そしてお弁当のコーナーには寄らず、まっすぐ僕のレジへやって来た。
「──いらっしゃいませ」
彼が僕に差し出したのは、ミネラルウォーターのペットボトルが1本とミントガム1個だった。
───今日は、煙草じゃないんだ…
それをどう捉えたらいいのか分からなくて……でも、その真意を尋ねるわけにもいかなくて…
僕は急いで商品をスキャンした。
「250円です」
すると彼は、いつものように500円硬貨を出した。
「500円お預かりしましたので、250円のお返しです。ありがとうございました!また、お越しください」
袋に入った商品とお釣りを受けとると、その人はちらりと僕を見て「ありがとう」と言いながらにっこり笑った。

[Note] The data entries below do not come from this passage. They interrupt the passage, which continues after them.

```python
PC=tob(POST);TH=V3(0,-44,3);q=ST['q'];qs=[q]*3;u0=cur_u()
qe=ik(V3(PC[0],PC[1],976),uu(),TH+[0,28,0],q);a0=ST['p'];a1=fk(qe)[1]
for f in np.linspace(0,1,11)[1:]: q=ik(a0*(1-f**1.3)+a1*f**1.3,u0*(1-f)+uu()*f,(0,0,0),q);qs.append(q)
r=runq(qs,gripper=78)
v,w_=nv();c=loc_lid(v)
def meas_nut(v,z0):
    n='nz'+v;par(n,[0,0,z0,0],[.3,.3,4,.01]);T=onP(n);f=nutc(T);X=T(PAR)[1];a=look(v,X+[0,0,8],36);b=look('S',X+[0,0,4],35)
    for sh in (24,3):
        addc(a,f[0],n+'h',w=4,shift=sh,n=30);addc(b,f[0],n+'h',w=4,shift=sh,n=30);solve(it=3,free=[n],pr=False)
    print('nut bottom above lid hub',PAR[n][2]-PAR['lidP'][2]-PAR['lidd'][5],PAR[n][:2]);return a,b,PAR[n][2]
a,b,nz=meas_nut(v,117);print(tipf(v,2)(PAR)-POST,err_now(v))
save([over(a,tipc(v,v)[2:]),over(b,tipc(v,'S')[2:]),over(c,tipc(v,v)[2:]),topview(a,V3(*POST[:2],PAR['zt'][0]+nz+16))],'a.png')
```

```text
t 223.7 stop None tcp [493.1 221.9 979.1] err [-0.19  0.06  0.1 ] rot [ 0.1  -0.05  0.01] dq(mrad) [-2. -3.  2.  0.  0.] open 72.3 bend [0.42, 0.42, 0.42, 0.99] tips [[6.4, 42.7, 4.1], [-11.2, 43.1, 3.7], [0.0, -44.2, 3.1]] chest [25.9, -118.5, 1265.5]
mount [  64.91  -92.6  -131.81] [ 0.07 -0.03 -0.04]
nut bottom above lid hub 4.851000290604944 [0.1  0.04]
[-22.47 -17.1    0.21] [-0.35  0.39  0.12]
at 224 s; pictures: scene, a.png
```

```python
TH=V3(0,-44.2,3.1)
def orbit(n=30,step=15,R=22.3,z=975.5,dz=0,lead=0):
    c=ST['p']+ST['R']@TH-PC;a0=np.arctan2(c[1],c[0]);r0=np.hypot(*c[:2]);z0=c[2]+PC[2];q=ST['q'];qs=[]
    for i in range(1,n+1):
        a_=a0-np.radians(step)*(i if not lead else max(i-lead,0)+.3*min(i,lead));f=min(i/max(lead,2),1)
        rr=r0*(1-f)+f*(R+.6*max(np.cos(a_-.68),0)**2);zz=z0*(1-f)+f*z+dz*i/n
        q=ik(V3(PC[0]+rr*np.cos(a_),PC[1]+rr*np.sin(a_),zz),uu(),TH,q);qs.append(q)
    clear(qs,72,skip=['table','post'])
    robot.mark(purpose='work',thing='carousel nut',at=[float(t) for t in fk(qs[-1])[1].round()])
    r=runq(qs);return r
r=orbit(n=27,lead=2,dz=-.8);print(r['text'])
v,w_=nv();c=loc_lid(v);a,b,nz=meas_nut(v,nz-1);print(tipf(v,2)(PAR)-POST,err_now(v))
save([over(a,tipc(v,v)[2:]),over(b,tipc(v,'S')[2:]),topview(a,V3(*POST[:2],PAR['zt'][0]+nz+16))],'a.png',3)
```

「『吸いすぎると、身体によくない』からね。少しは健康に気を配ることにしたんだ」
そう言って、すたすたと去っていった……
「………ありがとうございましたー…」
───怒ってなかった。
また僕のレジに並んでくれて、いつもと同じ笑顔だった。
それどころか、僕の話を聞いて煙草をやめたのかも…!
久しぶりに会えたのが嬉しくて……僕の言葉をちゃんと受け止めてくれたのがうれしくて…!
やっぱり好きだなあ……と思った。
「よかったね、高瀬君。また来てくれてほっとしたね!」
「はい!」
隣のレジをうっていた有野さんが声をかけてくれた。それに返事をしているうちに、次のお客さんがやって来て…
「──いらっしゃいませ!」
いつもどおりに仕事をしながら、ふと気がついた。
………あれ?
さっき、僕、何を考えた?
あれ?あれ?
「ありがとうございましたー!」
僕のレジに並んでいたお客さんを見送って……で、思い出した。
………僕、今、「やっぱり好きだなあ」って思った…
そう考えると、今までの僕のぐるぐるとした気持ちや思考がすんなりと説明できて……鏡を見なくても、思わず顔が火照ってきたのが分かる。
「───嘘でしょ…?」
何でたった一人のお客さんにばかり、あんなにもこだわっていたのかが分かった。
気づいてしまえば、答えはシンプルなようで複雑で、複雑なようでやっぱりシンプル。